BARBELITH underground
 

Subcultural engagement for the 21st Century...
Barbelith is a new kind of community (find out more)...
You can login or register.


the Dr.Who theme

 
 
rizla mission
11:21 / 03.12.01
semi-Ironic geekiness and bad Orbital remixes aside, let us worship at altar of the Dr. Who theme.

A piece of wholly electronic pop music, made in 1963, that's freaky enough to give Aphex Twin nightmares.

Respect.
 
 
Sax
11:33 / 03.12.01
quote:Originally posted by Rizla Year Zero:
bad Orbital remixes aside


How dare you?
 
 
rizla mission
11:39 / 03.12.01
Nothing against Orbital as such, but the way they start off by just playing the theme in the traditional creepy manner, and you think "ah, this is great" and then a stupid, unnecessary break-beat thing starts going on underneath it in an attempt to make it dancable and you shout "ORBITAL! FUCK OFF!"
 
 
Sax
11:44 / 03.12.01
But that's what they do, Riz. If they just played it straight then they'd be the BBC Radiophonic Workshop.
 
 
Jack The Bodiless
11:46 / 03.12.01
And then they'd be better.

I'm sorry. Don't let me interrupt.
 
 
rizla mission
11:50 / 03.12.01
quote:Originally posted by Sax:
But that's what they do, Riz. If they just played it straight then they'd be the BBC Radiophonic Workshop.

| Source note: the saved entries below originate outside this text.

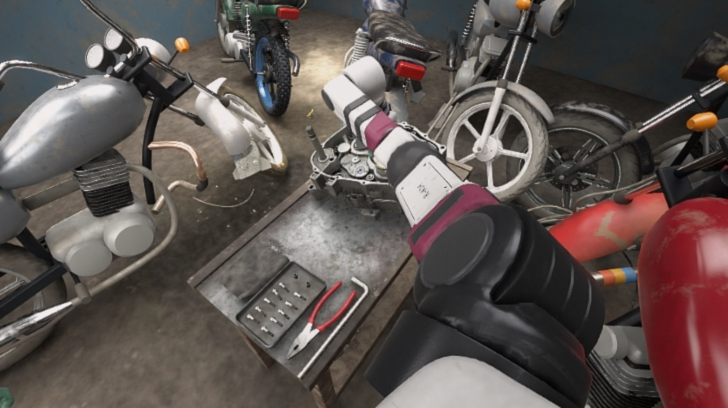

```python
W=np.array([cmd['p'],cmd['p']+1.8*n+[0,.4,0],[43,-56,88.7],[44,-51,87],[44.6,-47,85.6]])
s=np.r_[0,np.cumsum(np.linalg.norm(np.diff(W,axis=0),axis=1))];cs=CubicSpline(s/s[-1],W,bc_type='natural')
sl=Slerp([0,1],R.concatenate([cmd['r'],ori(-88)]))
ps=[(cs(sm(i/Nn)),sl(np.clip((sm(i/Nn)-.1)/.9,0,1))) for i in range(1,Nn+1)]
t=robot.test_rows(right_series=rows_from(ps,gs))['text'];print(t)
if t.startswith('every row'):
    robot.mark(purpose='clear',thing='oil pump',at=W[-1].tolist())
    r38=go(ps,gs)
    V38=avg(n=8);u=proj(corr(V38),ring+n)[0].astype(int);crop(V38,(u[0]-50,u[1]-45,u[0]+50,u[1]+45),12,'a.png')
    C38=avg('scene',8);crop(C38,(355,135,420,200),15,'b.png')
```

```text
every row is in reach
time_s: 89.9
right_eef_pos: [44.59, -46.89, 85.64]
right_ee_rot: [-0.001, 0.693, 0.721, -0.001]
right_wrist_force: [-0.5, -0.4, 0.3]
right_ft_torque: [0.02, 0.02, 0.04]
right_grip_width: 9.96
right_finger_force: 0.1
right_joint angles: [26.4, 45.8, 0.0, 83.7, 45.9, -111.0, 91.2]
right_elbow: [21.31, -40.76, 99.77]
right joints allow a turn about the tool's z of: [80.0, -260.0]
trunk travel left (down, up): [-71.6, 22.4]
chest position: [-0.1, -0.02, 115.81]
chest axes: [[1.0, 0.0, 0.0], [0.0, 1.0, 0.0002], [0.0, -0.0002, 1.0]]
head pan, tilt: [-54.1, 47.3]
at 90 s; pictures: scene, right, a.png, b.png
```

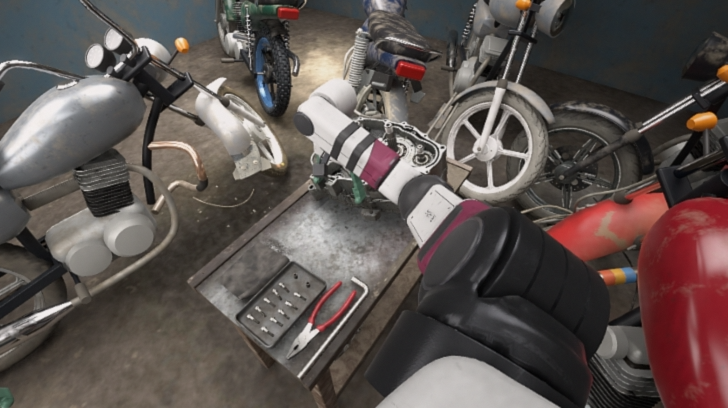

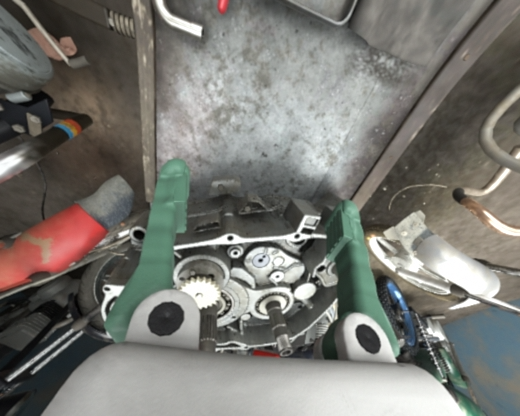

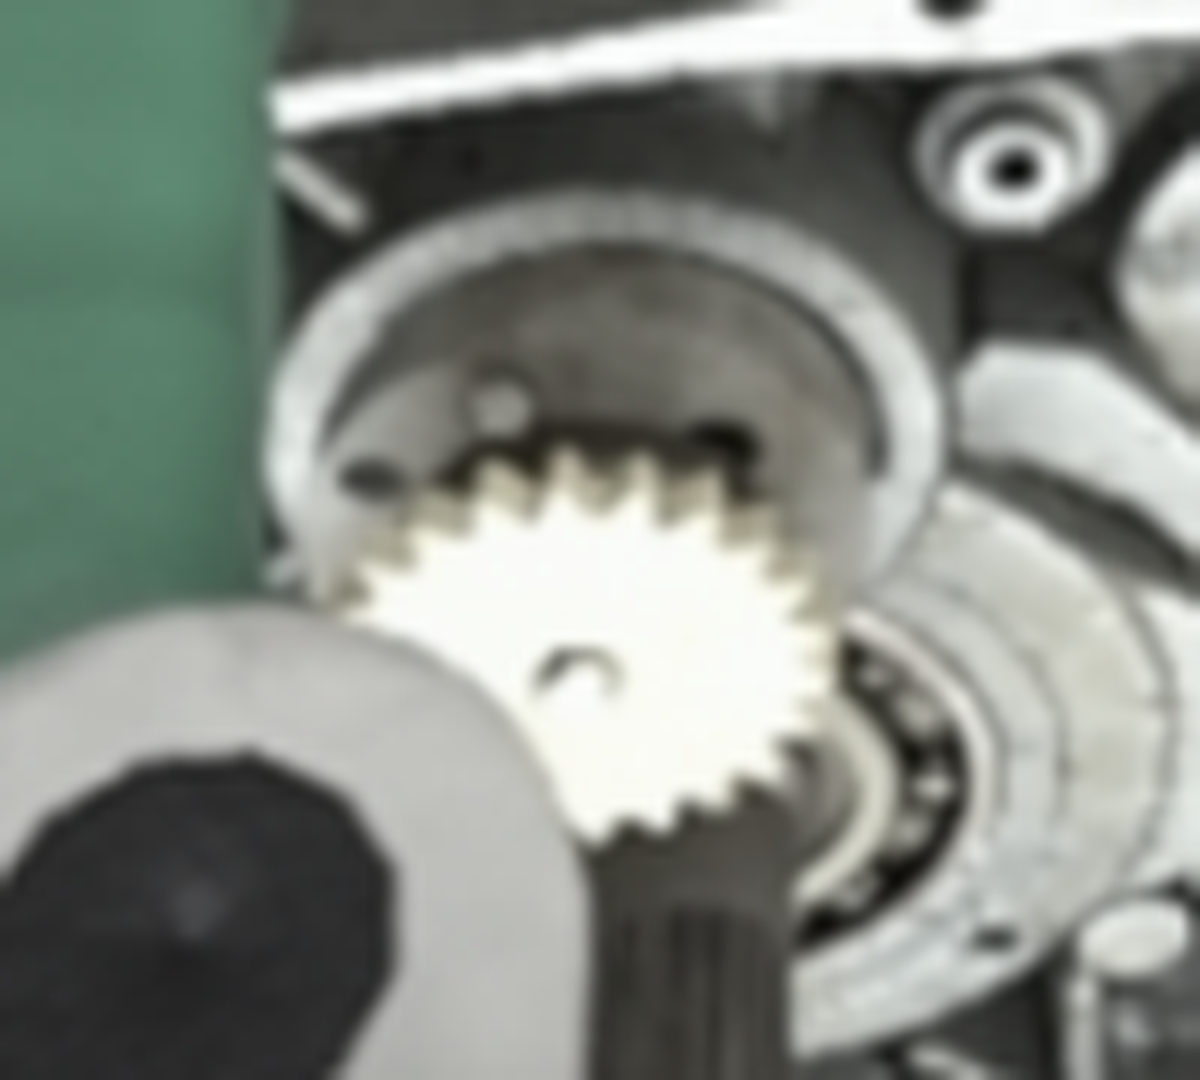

very true. but it still annoyed me.

ruined the creepyness.
 
 
Rev. Wright
12:48 / 03.12.01
I think you'll find that at one point (baker years I think) the theme was performed by a rather famous Prog. Rock band. I forget who, but I'm sure someone with more knowledge will fill us in with the details.

Will you are talking shite again, dammit.

Probably the KLF version that is poluting the mind.

found a cool link for all beardy folk out there: http://www.matt-dale.co.uk/tme/audio/other/theme.html

I'm crap with HTML, so its in long form.

I'm off to teach children the theme from The Red Hand Gang.

[ 03-12-2001: Message edited by: William Wright ]
 
 
Rev. Wright
13:02 / 03.12.01
Ha Ha I've found it. The band is WHITE NOISE, absolute mad stuff. I was introduced to them by some right acid heads, whilst in innerspace.

here's some details:
The White Noise: An Electric Storm

White Noise, the brainchild of Delia Derbyshire and David Vorhaus, was one of the first all-electronic groups ever, and contempories of the equally legendary Silver Apples. Their first and only true LP was one of the emerging Island Records early album releases and, along with Traffic, one of their first alternative signings (a distinct change from their blue beat fair). Whatever Island honcho Chris Blackwell saw in the demos of the sublime Firebird and symphonically psychedelic Love Without Sound (both used on the record) we shall never know, but he stumped up the cash for the pair to go back to their Kaleidophon Studio, situated opposite London psychedelic centre The RoundHouse.
Derbyshire had set the ante for purely electronic pop with her seminal recording of the original Doctor Who theme. But White Noise, and their strange blend of the Medieval and Futuristic music was to become one of Island's early best sellers and a student favourite for decades

heres a site: http://www.ampmusic.demon.co.uk/whitenoise.html
 
 
grant
16:18 / 03.12.01
I once four-tracked a cover of this, but it was kinda bad.

I absolutely loved the bridge the first time I heard it... they almost never used to play the whole thing on US public TV.
 
 
Not Here Still
16:30 / 03.12.01
I was going to do a thread on this just after I joined up in the Summer, when Delia Derbyshire died.

But I didn't - first night nerves or something like that.

It has to be said that Delia was an inspiration. She was told that she, as a woman, couldn't make music - but she went ahead and did it anyway.

And did it better than anyone else, and before anyone else.

She defined my childhood - and the Doctor Who theme slips into Coldcut's Journeys By DJ perfectly.

"In the last few years she was beginning once more to take an interest in electronic music, encouraged by a younger generation to whom she had become a cult figure. The technology she had left behind was finally catching up with her vision. "

From the Guardian obituary on her...
 
 
Warrington Minge
20:48 / 03.12.01
Theres a really nice cd called Doctor Who 1963-69 which is all that radiophonic workshop stuff ie: the really creepy electronic bleeps and bloops stuff. the great thing about it is the incidental music not the main theme. It all sounds so current. forget the current electronica bands this is the real McCoy.

By way of interest I recently brought a Patrick Troughton Dr Who video called INVAISON. Its a cyberman one. i realised about half way through that Stereolab have taken a big sample from it and used it as the intro to the first song on their new album Sound dust.